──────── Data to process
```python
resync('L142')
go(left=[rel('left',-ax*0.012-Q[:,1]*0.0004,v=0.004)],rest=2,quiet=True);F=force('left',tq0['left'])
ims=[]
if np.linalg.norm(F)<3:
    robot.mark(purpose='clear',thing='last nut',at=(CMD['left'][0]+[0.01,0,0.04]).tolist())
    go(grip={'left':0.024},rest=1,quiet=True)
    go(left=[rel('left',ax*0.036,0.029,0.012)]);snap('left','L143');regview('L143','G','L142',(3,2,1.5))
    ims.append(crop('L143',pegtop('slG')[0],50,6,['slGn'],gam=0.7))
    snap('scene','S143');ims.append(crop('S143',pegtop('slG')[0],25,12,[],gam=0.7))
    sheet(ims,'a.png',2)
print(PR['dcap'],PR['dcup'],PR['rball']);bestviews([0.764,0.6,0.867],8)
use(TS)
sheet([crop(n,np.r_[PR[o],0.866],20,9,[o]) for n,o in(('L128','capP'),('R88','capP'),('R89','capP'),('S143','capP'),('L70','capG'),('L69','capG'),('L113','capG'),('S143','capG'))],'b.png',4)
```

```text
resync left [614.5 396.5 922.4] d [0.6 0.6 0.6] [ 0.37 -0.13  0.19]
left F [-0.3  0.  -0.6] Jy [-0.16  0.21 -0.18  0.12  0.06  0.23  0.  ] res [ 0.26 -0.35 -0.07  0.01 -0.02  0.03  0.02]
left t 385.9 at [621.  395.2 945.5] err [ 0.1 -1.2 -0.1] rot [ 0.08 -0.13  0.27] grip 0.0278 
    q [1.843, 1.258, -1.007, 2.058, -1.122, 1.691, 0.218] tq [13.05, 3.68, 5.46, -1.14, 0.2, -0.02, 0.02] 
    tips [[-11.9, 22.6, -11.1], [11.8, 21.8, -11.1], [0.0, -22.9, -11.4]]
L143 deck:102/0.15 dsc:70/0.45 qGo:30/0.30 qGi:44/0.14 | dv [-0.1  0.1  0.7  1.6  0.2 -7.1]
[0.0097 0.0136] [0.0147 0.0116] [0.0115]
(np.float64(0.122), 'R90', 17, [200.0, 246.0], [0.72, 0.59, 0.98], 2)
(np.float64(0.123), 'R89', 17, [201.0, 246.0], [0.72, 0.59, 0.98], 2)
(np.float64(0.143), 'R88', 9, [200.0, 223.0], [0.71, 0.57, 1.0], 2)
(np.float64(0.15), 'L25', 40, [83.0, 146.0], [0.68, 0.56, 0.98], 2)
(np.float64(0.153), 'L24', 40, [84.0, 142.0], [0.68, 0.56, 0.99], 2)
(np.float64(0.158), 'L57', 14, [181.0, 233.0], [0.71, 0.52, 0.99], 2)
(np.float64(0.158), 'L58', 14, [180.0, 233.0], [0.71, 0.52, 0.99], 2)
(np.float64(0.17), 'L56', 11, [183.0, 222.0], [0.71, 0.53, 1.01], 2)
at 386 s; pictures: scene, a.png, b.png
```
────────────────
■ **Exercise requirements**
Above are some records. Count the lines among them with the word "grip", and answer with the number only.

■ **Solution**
2